Fund manager update

  • Fund manager update
  • 3 minute read

By Sam Barton

Market in focus

February saw equity markets regain more of the ground lost in the final quarter of 2018. The MSCI UK Index generated a total return of 2.3% and the Numis Alternative Markets Index fell by 0.7% after a strong recovery in January. On average, portfolios in the Service returned 1.3%, cementing a solid start to the year. Expectations for global growth have lowered, reducing the pressure on central banks to tighten monetary policy, while the mood music from Sino-US trade talks has provided further encouragement to investors. Corporate earnings have been subdued against this backdrop, with the number of profit warnings on the rise, particularly in the leisure and retail sectors. The recent recovery in share prices sits at odds with deteriorating economic data, underscoring our view that the direction of equity markets will continue to be defined by central bank policy decisions. Although UK equity valuations do not appear to be stretched and the vast majority of portfolio companies have traded well, we enter the important month of March with a cautious attitude to capital allocation.

The key contributors to performance included M&C Saatchi (+27.0%), which noted that growth would again outpace its peers and would be in line with expectations, Augean (+19.6%) where final results displayed strong cash generation, prompting upgrades, while FW Thorpe (+12.2%) has recovered some of the ground lost in 2018 and Strix Group (+11.8%) announced a small water filtration acquisition.

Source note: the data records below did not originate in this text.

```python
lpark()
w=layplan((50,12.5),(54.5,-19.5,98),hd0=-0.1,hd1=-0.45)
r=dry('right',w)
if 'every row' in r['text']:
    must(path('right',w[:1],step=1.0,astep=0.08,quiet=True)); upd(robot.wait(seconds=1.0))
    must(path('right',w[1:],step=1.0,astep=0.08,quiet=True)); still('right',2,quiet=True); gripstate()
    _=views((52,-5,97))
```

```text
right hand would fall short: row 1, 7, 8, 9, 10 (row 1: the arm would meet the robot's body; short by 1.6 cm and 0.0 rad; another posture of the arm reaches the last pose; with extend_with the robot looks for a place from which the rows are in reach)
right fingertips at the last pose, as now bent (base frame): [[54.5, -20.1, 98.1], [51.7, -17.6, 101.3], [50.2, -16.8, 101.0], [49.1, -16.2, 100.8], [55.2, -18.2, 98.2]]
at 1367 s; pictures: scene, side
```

The main detractors from performance were Amino Technology (-23.6%) which announced plans to exit its low margin hardware activities, Zytronic (-11.6%), which paid out a 15.2p dividend, and OPG Power Ventures (-9.5%), where management noted that it had closed one of its 4 plants to carry out unscheduled repairs to a turbine but that trading would be in line with expectations.

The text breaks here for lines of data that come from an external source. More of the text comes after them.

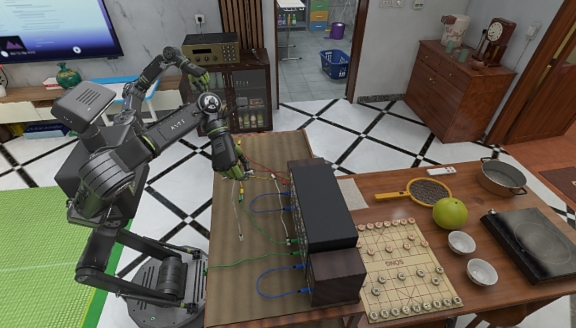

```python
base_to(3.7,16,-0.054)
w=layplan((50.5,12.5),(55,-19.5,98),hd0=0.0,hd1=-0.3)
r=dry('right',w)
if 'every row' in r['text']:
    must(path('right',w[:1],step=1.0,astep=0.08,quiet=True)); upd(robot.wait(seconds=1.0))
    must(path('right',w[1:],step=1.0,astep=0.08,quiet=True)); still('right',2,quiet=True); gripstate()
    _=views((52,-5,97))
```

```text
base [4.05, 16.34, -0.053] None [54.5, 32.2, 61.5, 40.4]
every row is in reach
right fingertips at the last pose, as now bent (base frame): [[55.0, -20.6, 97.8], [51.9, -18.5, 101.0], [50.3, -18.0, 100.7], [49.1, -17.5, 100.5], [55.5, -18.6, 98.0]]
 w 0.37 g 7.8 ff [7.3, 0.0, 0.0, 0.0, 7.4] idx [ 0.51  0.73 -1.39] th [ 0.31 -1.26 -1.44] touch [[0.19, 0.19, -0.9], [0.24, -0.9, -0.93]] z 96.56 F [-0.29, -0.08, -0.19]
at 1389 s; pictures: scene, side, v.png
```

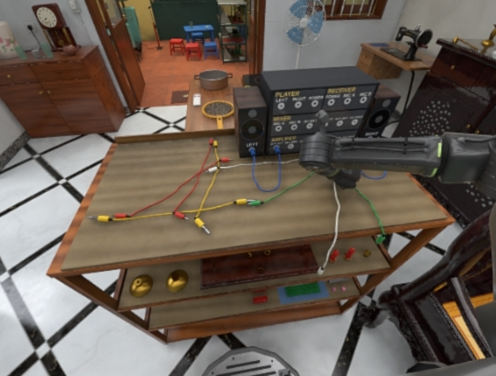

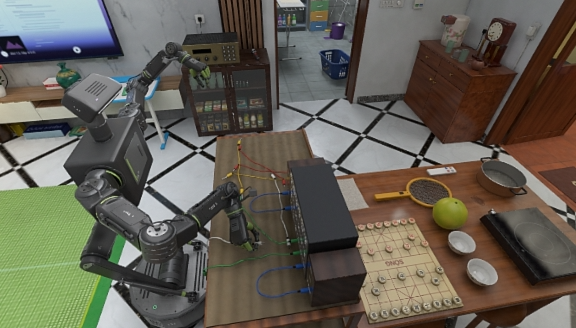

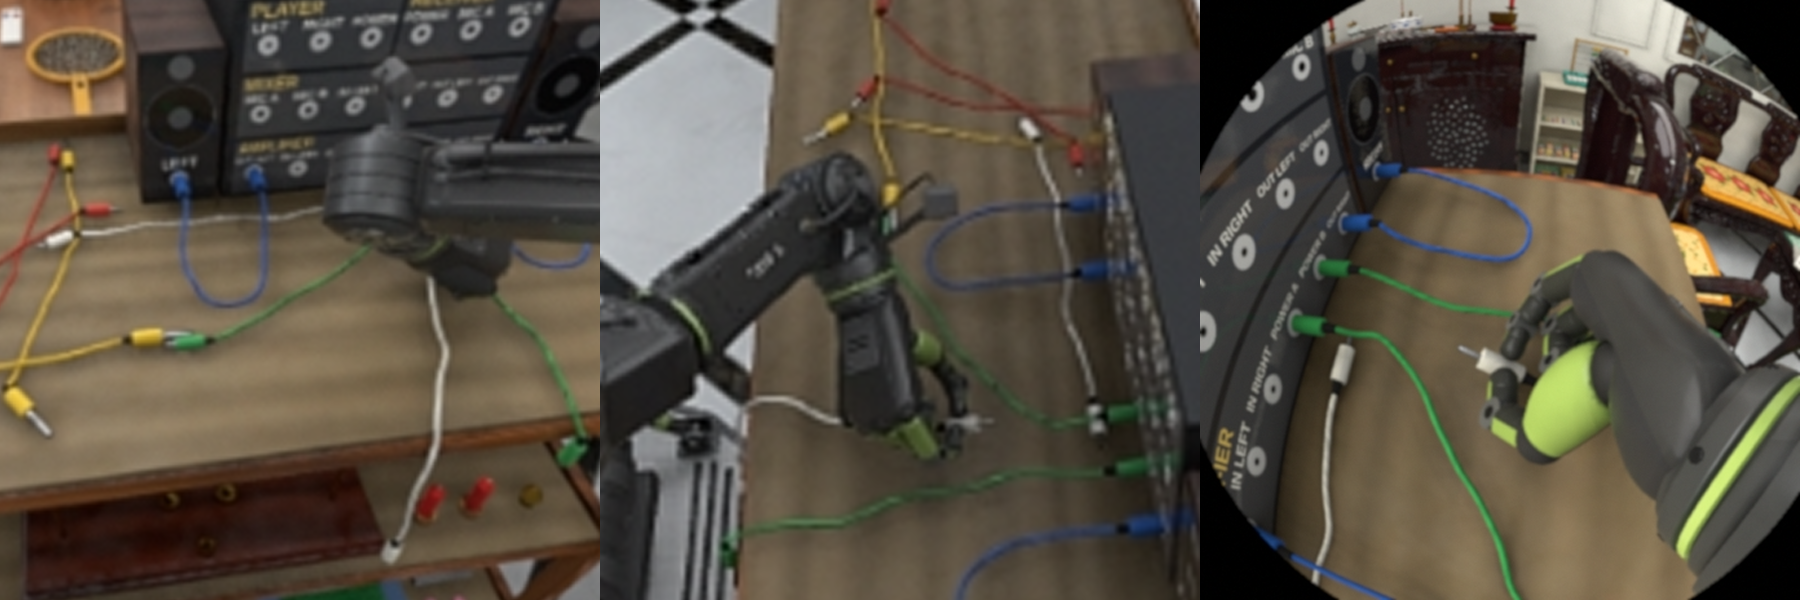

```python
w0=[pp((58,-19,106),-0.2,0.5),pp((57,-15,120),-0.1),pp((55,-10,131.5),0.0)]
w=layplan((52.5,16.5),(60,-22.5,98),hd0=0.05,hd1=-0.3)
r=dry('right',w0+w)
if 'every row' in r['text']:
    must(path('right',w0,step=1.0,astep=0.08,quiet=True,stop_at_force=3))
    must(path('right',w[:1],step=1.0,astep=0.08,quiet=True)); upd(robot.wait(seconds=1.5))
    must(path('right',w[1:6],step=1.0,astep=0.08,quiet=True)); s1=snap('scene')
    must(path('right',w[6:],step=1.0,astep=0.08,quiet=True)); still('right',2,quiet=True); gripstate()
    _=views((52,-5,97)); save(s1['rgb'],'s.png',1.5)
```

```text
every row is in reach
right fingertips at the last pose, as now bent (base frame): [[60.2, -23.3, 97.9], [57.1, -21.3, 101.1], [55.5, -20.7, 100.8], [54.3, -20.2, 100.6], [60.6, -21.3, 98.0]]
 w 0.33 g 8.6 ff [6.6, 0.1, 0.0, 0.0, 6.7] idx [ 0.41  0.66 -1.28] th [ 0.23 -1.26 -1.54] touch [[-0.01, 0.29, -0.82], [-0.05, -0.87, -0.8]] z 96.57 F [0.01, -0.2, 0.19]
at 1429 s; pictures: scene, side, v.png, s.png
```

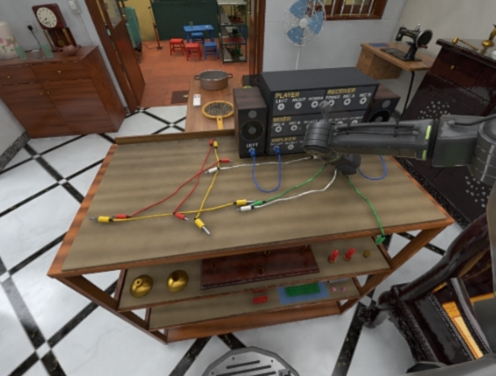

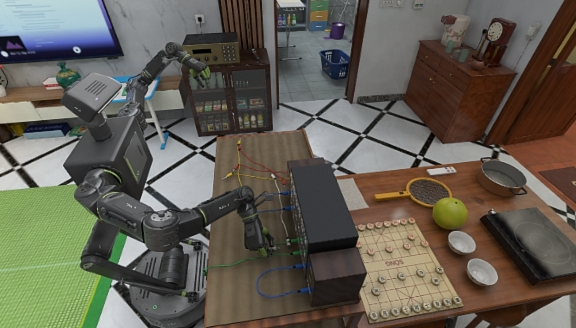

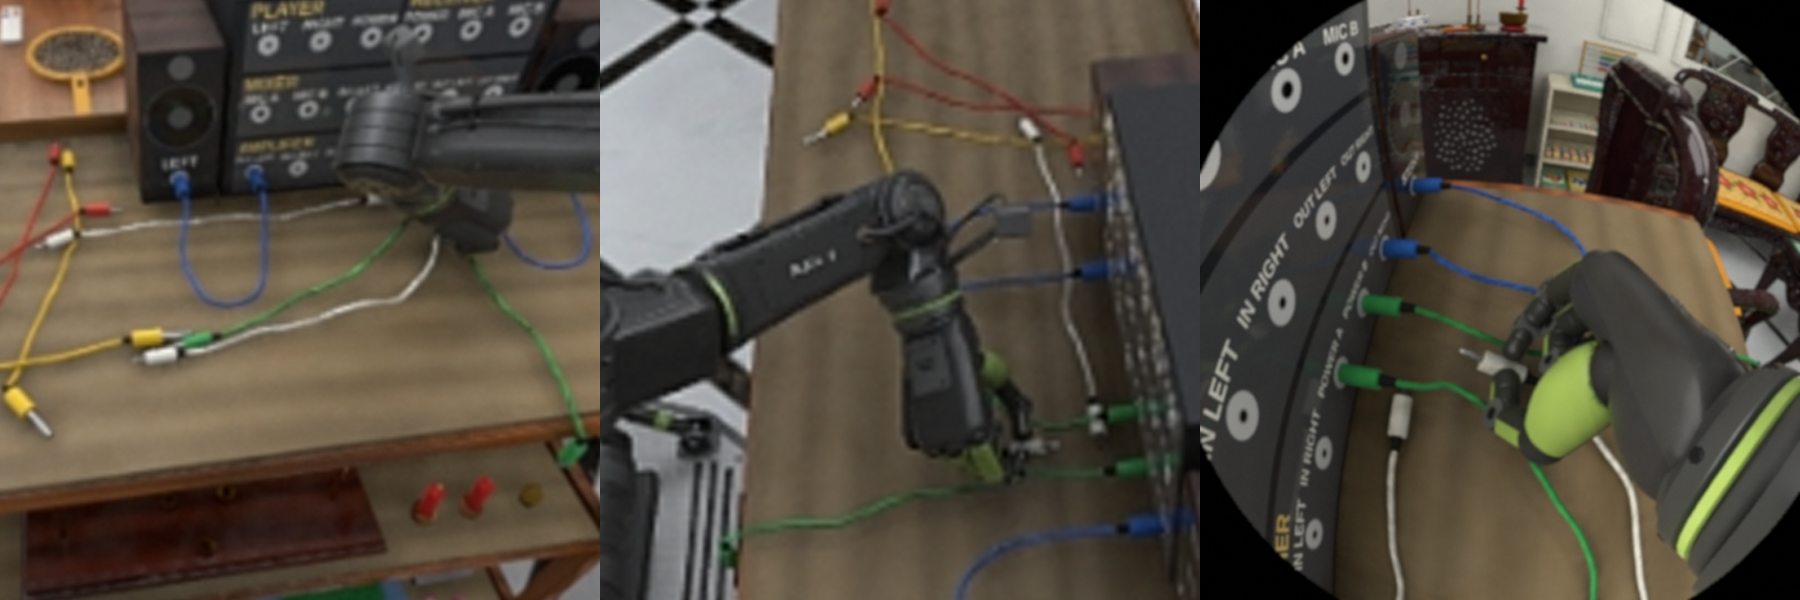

Company in focus: Johnson Service Group

The company is the leading supplier of workwear and protective wear in the UK with over 40,000 customers, offering these services through the Apparelmaster brand. The Group also provides premium linen services for the hotel, catering and hospitality markets, and high volume hotel linen services through the Stalbridge, London Linen, Bourne Textile Services, South West Laundry and Afonwen brands. The business has consistently invested in its infrastructure to deliver a high-quality, reliable service to its clients.

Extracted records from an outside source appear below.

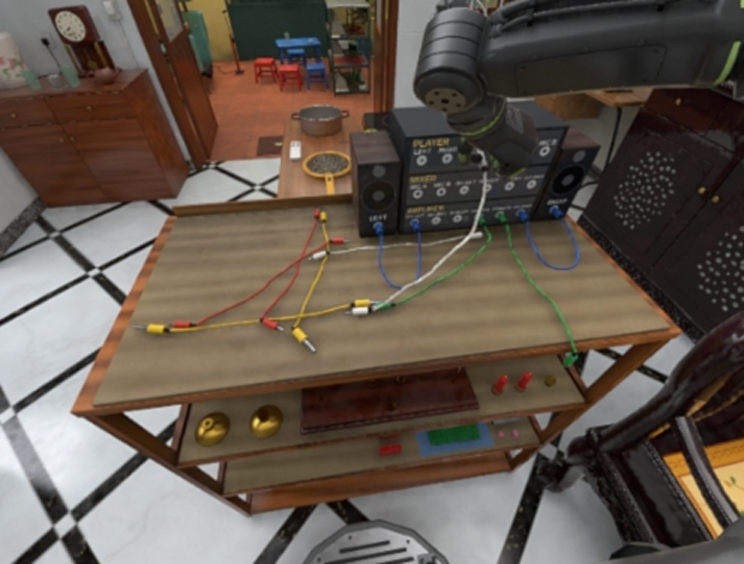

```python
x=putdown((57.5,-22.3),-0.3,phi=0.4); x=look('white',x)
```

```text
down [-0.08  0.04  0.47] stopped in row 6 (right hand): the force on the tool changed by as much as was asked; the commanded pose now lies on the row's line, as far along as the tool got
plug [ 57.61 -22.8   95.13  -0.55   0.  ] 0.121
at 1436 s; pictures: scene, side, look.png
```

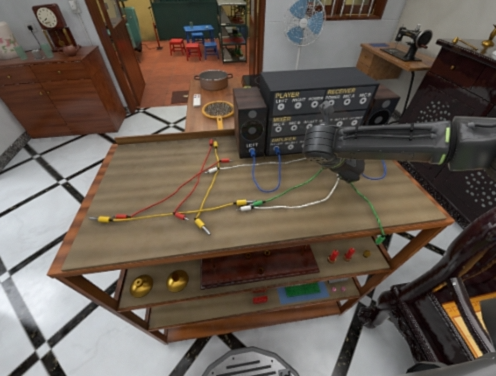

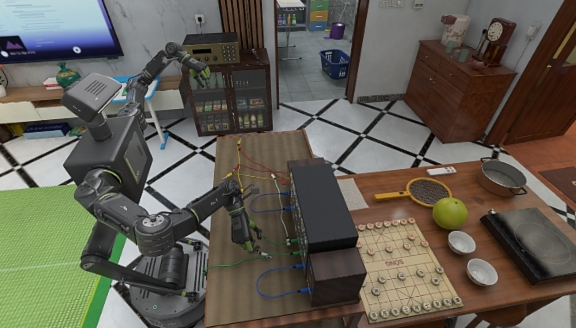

Operating in a consolidating market with two main participants, the business has performed well over the last five years both as a result of acquisitions and organic growth. This saw forecasts upgraded twice during the last year. The Board continues to invest in production capacity to meet demand; this was complemented by the £15.5 million purchase of South West Laundry, which opens up a new geography as well as offering a completely refurbished site. The high levels of customer retention, productivity improvements and the rate of new business wins give us confidence that the investments made will see the Company profitably grow market share in the coming years and that this will be reflected in the share price.

 

Important information

This article is only intended for use by UK investment professionals and should not be distributed to or relied upon by retail clients.  Please note there is no guarantee that the CITS investment objective will be achieved. The value of investments will go up and down and clients may get back less money than they invested. Past performance is not a reliable indicator of future returns. The information contained in this document is believed to be correct but cannot be guaranteed. Opinions constitute our judgment as at the date shown and are subject to change without notice. This document is not intended as an offer or solicitation to buy or sell securities, nor does it constitute a personal recommendation.

Specific information
CITS is a tailored discretionary investment portfolio management service that invests in both the Alternative Investment Market (AIM) and NEX Exchange (NEX) markets, with the benefit of major tax advantages introduced by the Chancellor of the Exchequer in his budget of March 2000. CITS is an Inheritance Tax mitigation service based on current tax law and practice. The tax treatment depends on the individual circumstances of each client and may be subject to change in the future. CITS invests in ‘qualifying shares’ in smaller companies which may be more volatile than investments in more established companies. Such companies can be subject to certain specific risks not associated with larger, more mature companies. Consequently this can make the CITS portfolios more volatile as the value of an investment may fall suddenly and substantially. CITS is considered suitable only for informed and experienced investors.